The revenue target attached to all this is aggressive. HIVE is aiming for approximately $200 million in contracted annualized run-rate revenue from its HPC business by the end of fiscal year March 31, 2027. For a company whose stock is still down roughly 16.7% year-to-date, that's the number investors will be watching.
What Does This Mean for Bitcoin Miners Pivoting to AI?
HIVE's move fits a pattern we've been seeing for two years now. Publicly traded Bitcoin miners are under pressure from two directions at once: volatile BTC prices that compress margins, and AI infrastructure demand that's rewarding anyone who can deliver reliable GPU compute at scale.
The pitch makes sense on paper — miners already have power contracts, data halls, and cooling systems. Adapting that infrastructure for GPU clusters is expensive but achievable. What HIVE's Sweden situation adds to this story is a third pressure: regulatory hostility in certain jurisdictions actively accelerating the timeline. Sweden didn't push HIVE out directly, but its tax enforcement posture made staying irrational.
HIVE shares climbed about 5.6% on Monday after the news broke. Whether that enthusiasm holds depends entirely on whether the $200 million revenue target materializes — and whether Bell Canada's AI Fabric partnership can deliver the throughput HIVE is betting on.
Frequently Asked Questions
Why is HIVE Digital Technologies stopping Bitcoin mining in Sweden?
HIVE cited enforcement actions and disputed tax assessments by Swedish authorities, including a security deposit requirement tied to contested VAT rules. Despite receiving supportive opinions from multiple law firms and academics, the regulatory environment made continued ASIC-based Bitcoin mining economically unviable at its Boden facility.
What is HIVE's BUZZ HPC subsidiary doing in Canada?
HIVE's BUZZ High Performance Computing subsidiary is expanding its liquid-cooled AI data center capacity from 4 MW in Manitoba to 16.6 MW across two Canadian provinces through a partnership with Bell Canada AI Fabric, with a new colocation site in British Columbia supporting up to 2,000 AI-optimized GPUs.
What revenue target has HIVE set for its AI business?

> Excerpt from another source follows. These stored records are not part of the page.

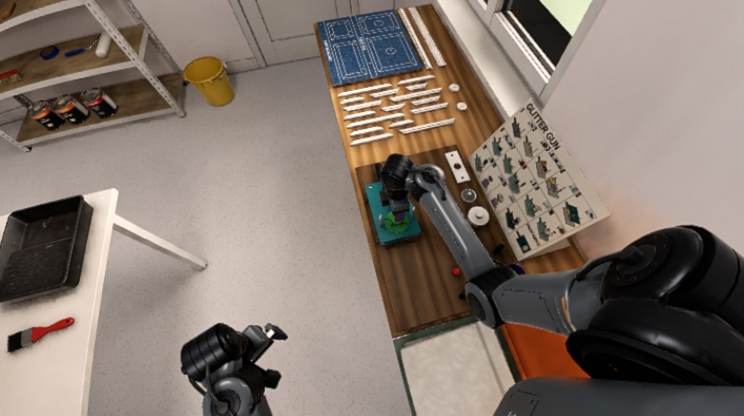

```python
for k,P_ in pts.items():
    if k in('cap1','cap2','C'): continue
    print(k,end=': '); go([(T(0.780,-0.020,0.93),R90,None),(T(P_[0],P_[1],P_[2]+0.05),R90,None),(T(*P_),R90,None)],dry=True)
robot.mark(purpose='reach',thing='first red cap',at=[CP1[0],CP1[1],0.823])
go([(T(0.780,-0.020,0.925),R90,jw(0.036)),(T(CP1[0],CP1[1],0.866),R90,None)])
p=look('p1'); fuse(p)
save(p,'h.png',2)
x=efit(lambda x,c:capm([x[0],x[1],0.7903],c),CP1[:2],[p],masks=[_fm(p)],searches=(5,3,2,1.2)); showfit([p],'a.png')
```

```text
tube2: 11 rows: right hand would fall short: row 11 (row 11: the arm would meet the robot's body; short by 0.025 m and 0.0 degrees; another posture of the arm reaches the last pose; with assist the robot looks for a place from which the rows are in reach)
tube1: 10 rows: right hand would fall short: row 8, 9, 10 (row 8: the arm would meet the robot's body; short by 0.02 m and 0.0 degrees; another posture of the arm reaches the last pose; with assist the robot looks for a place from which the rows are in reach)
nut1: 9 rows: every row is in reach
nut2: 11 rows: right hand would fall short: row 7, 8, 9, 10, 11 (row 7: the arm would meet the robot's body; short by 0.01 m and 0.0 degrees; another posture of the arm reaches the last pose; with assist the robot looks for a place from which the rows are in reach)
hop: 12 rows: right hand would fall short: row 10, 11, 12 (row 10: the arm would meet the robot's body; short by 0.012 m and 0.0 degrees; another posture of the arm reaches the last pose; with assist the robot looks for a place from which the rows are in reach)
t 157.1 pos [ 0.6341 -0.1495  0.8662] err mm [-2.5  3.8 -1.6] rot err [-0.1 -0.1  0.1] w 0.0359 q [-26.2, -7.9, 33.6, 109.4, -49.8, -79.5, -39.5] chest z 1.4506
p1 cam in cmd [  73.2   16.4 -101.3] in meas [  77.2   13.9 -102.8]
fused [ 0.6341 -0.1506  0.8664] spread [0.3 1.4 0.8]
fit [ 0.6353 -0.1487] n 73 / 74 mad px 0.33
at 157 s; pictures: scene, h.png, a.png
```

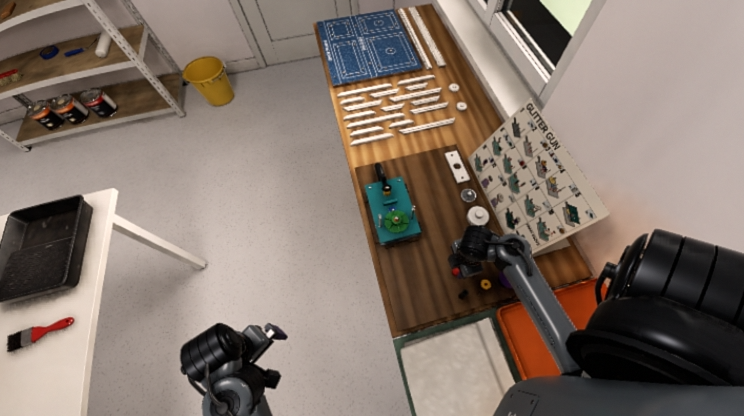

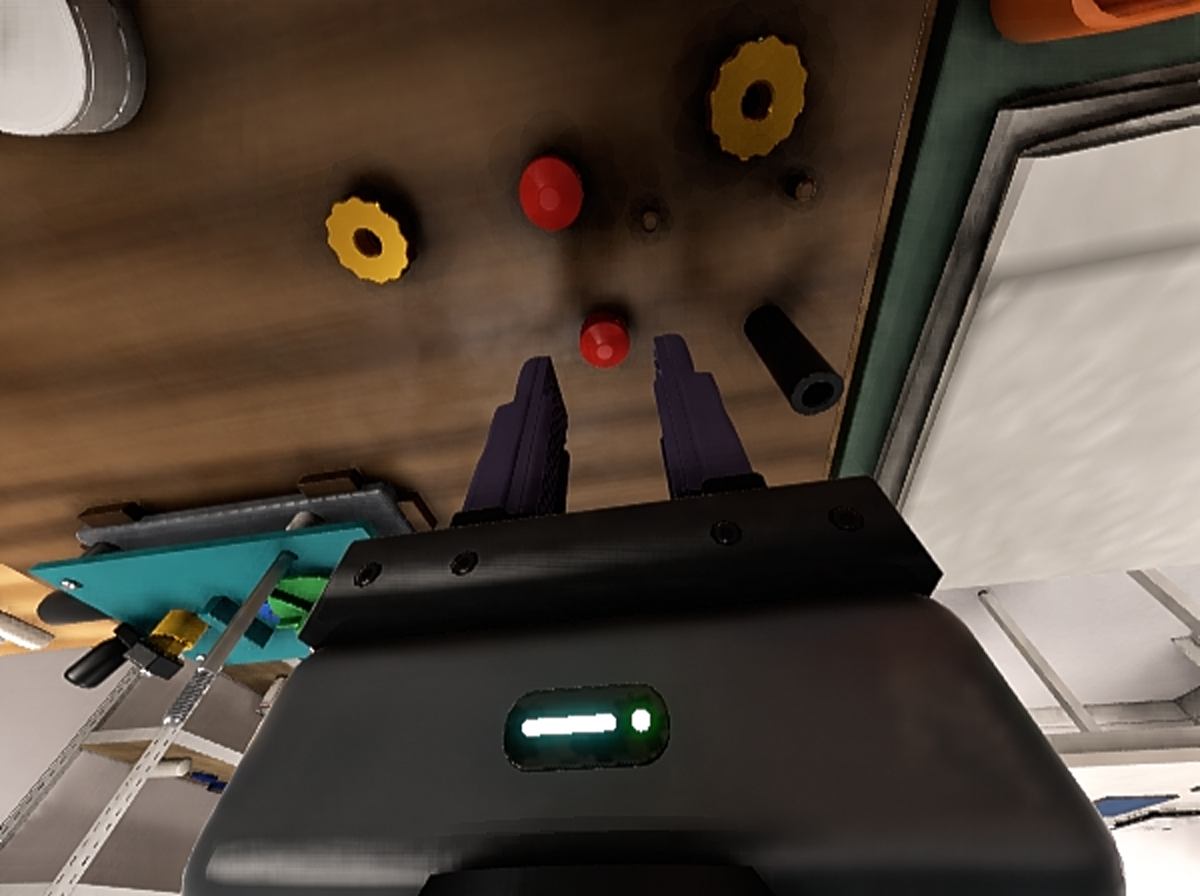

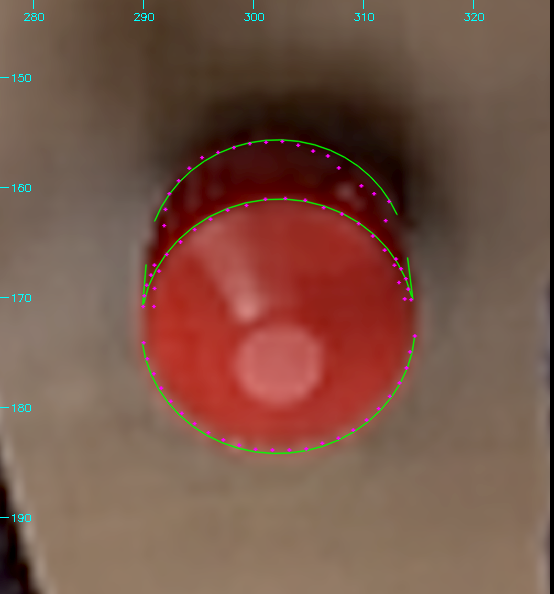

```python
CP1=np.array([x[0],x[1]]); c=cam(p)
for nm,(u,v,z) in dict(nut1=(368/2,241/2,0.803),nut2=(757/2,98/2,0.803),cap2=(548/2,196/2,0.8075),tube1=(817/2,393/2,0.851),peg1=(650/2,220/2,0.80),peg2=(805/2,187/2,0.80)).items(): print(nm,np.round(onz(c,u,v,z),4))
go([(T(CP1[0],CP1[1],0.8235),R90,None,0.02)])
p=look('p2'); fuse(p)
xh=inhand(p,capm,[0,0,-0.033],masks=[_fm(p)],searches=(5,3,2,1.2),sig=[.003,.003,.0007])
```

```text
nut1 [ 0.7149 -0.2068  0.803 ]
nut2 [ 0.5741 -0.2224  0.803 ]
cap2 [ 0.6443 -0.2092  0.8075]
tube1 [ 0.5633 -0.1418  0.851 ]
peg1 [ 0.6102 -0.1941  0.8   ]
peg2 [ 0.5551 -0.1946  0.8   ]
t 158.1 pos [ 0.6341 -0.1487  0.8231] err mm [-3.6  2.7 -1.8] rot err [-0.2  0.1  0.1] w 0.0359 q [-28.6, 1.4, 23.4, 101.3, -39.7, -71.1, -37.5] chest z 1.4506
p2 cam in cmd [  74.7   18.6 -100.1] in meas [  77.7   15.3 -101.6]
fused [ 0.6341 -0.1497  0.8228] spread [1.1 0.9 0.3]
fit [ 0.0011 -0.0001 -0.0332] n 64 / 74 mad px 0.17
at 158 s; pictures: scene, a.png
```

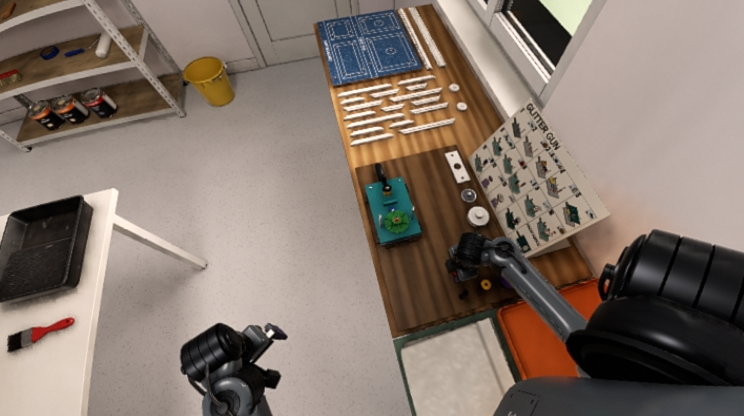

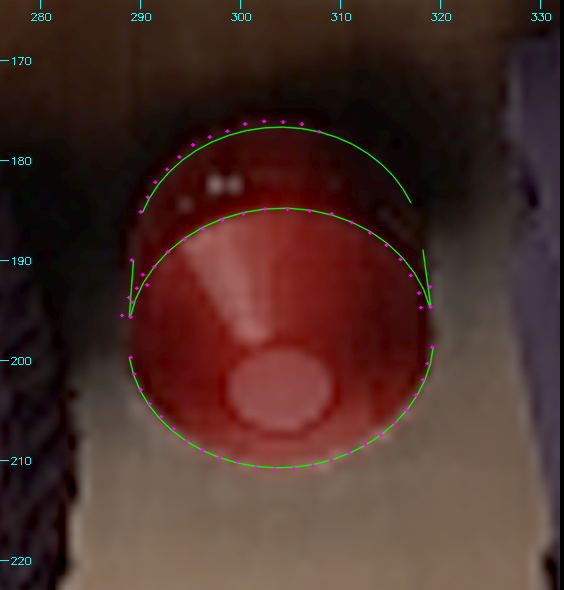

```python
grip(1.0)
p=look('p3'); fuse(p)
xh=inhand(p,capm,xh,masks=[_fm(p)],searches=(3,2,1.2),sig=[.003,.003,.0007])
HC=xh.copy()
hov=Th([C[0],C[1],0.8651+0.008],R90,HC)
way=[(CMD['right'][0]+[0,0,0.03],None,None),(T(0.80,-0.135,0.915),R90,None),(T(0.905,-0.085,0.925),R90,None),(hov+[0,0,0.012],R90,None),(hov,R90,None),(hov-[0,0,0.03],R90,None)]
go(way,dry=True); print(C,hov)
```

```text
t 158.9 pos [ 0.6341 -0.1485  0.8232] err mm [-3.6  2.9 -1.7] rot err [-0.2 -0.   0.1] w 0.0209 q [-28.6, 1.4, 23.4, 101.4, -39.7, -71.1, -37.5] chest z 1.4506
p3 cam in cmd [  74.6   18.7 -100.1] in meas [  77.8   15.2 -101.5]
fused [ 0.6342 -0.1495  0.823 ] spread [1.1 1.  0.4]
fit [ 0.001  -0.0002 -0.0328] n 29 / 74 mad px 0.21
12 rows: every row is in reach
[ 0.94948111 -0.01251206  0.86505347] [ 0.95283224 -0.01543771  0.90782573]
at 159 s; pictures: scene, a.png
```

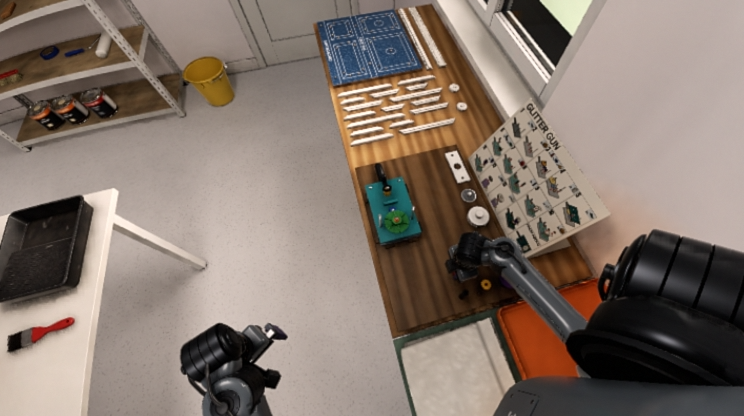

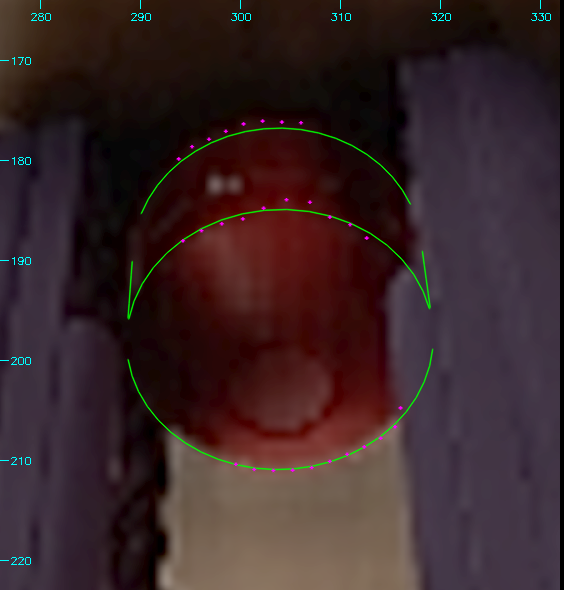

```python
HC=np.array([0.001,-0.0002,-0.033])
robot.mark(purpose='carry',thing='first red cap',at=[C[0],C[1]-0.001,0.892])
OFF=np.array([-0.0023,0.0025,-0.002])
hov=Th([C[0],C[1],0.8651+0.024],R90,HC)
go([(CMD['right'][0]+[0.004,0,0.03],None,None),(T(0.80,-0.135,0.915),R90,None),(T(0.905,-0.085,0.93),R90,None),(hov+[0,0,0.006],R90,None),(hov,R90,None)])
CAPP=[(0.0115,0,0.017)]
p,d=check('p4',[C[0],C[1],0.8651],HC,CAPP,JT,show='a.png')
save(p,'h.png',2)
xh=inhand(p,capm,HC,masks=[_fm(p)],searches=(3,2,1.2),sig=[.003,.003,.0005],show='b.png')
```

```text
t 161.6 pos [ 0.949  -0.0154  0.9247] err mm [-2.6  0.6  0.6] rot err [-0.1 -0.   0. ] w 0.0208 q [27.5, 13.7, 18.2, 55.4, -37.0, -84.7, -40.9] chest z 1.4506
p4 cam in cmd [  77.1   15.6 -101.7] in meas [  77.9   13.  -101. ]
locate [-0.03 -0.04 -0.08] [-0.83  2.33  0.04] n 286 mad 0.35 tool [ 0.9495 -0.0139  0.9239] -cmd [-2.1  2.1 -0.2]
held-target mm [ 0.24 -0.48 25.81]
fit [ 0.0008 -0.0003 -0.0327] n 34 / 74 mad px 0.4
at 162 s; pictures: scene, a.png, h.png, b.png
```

HIVE is targeting approximately $200 million in contracted annualized run-rate revenue from its high-performance computing business by the end of its fiscal year on March 31, 2027, driven by Canadian GPU deployments and enterprise AI infrastructure partnerships.
What GPU hardware is HIVE deploying for AI workloads?
HIVE's Boden facility in Sweden is being upgraded to support NVIDIA GB300 GPU architecture clusters for AI training and inference. In Canada, HIVE plans to deploy over 4,000 next-generation AI-optimized GPUs across Manitoba and British Columbia data centers, with a growth path to 6,000-plus GPUs.